President Barack Obama received a frosty welcome Friday when he traveled to Roseburg, Oregon, to meet privately with survivors and loved-ones of nine people killed in a mass shooting there last week.
Hundreds of people, including some holding posters reading “Obama go home” and “Prayers not politics,” lined the streets as Obama’s motorcade passed.
Obama was met at the airport by Governor Kate Brown, and they travelled together to a meeting with survivors and the families of the people who died in the shooting at Umpqua Community College (UCC) on October 1.
In brief remarks after spending about one hour in the meeting, he said the families wanted to communicate how much they appreciate the help they’ve received from the UCC community and the country.

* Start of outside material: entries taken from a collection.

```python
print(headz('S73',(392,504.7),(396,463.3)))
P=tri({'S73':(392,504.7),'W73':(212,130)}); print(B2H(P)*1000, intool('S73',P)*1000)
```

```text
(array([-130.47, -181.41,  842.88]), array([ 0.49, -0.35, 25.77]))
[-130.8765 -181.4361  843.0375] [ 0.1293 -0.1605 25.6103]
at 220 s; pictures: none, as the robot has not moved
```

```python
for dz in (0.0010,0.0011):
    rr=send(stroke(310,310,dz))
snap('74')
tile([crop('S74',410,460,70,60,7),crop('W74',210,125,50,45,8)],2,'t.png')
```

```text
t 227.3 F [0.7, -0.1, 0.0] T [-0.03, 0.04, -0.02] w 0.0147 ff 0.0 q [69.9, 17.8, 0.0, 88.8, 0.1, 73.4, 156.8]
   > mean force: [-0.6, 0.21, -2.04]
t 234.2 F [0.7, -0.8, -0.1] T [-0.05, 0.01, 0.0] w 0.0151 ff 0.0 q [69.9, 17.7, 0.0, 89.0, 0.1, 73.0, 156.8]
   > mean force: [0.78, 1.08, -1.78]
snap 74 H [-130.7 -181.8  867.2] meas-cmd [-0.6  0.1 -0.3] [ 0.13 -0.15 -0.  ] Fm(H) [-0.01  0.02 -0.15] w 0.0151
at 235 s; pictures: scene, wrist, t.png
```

Obama, who has made several similar trips after mass shootings, said at some point the United States will have to find a way to prevent such tragedies from occurring with such regularity.

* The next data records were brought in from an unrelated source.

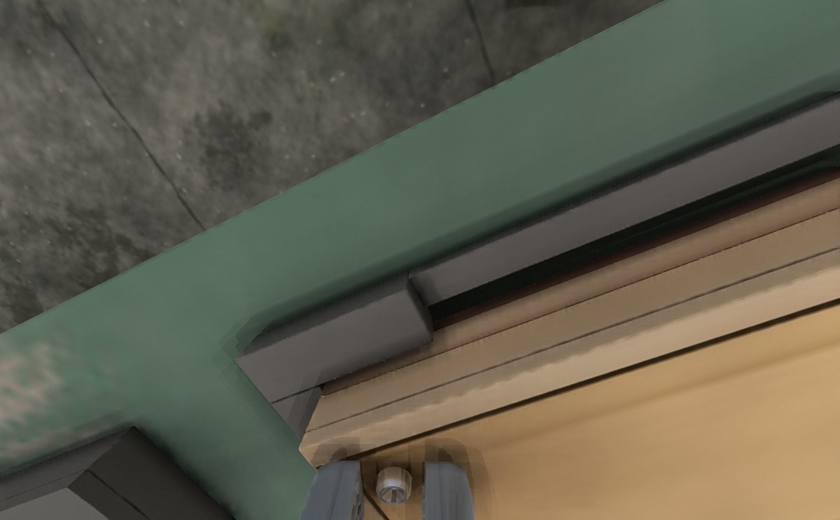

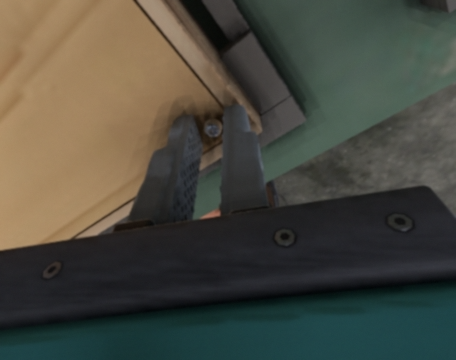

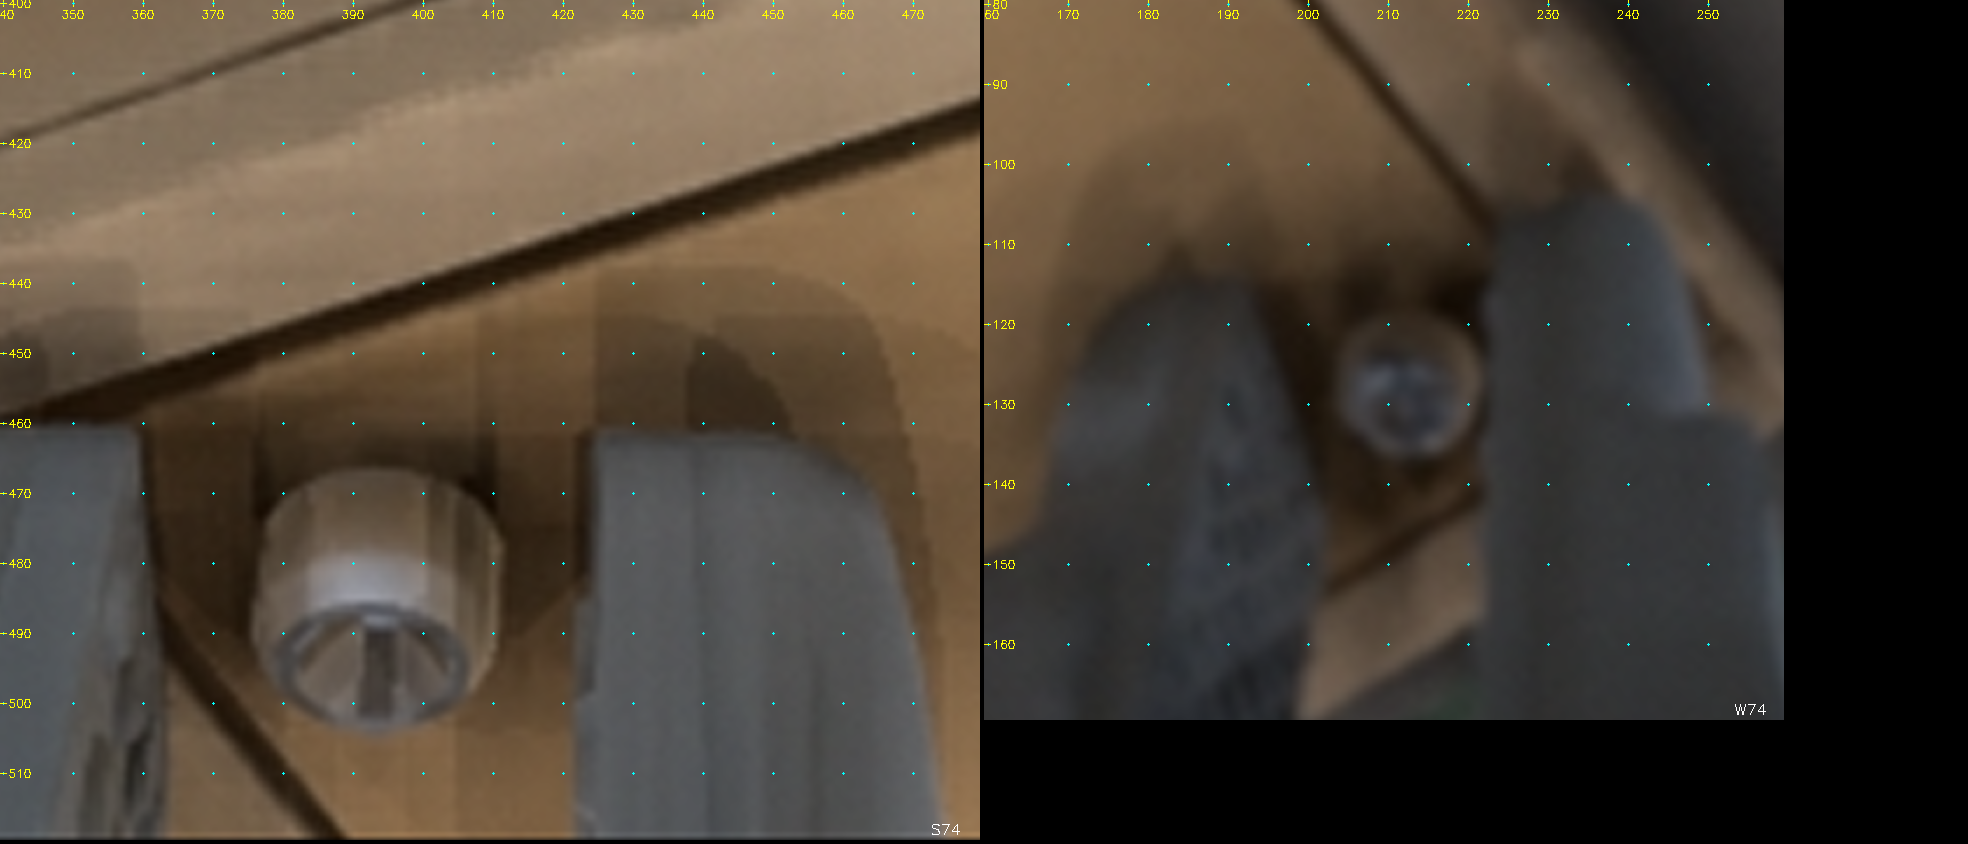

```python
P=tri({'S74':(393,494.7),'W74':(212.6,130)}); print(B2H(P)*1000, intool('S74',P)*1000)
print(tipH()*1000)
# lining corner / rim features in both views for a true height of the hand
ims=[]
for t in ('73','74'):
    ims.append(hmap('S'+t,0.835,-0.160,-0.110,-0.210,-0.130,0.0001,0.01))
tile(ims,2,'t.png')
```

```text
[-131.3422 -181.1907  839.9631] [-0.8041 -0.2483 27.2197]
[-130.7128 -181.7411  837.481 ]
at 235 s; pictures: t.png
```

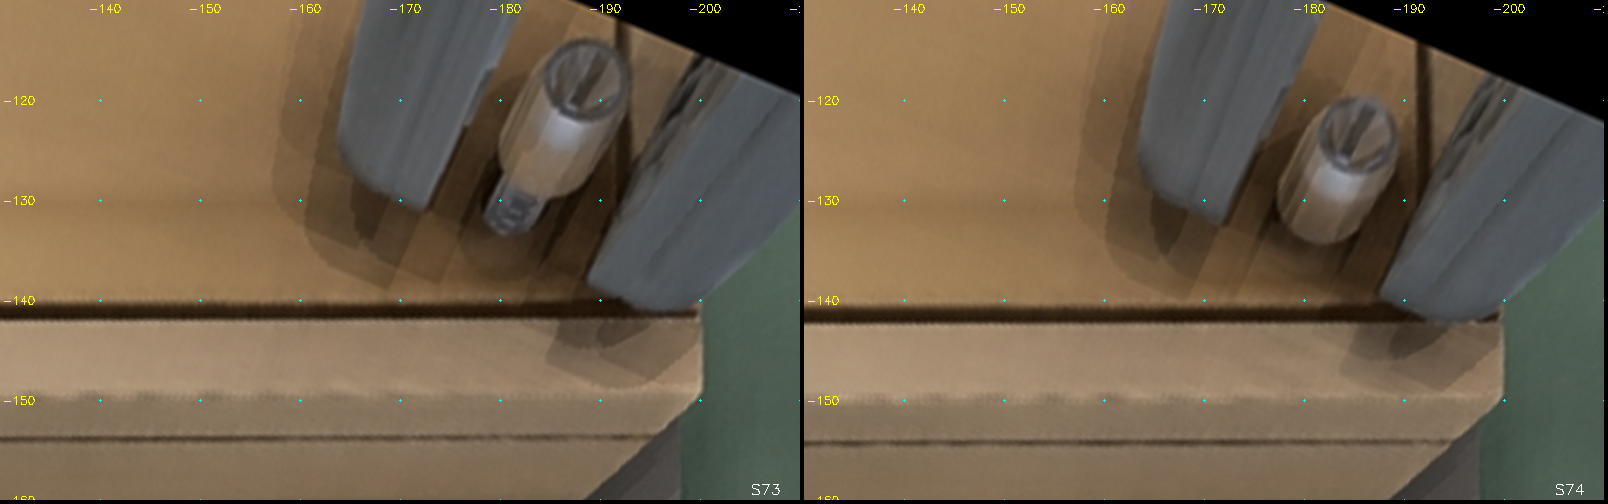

“We’re going to have to come together as a country, but today is about the families,” Obama said. He then left for a political fund-raiser in Seattle.
Many people in the rural town support gun ownership, and those who turned out to oppose to his visit called it “insensitive” because of its political message.
Michelle Finn, one of the organizers of the protest, accused Obama of taking the agony of families “and basically [saying] no matter what you are going through … I’m going to take your personal pain and use it for my political agenda.”
She said the problem was mental health and not guns.
“This is a man who needed help and didn’t get it,” Finn said on CNN.
The shooter, Chris Harper-Mercer, shot himself after killing the nine students. Authorities later found 14 firearms legally acquired by the gunman and a family member.
In the wake of the shootings, Obama bemoaned the fact that such mass shootings had become “routine” in the US, and made a point that he would “politicize” the issue “because our inaction is a political decision that we are making.”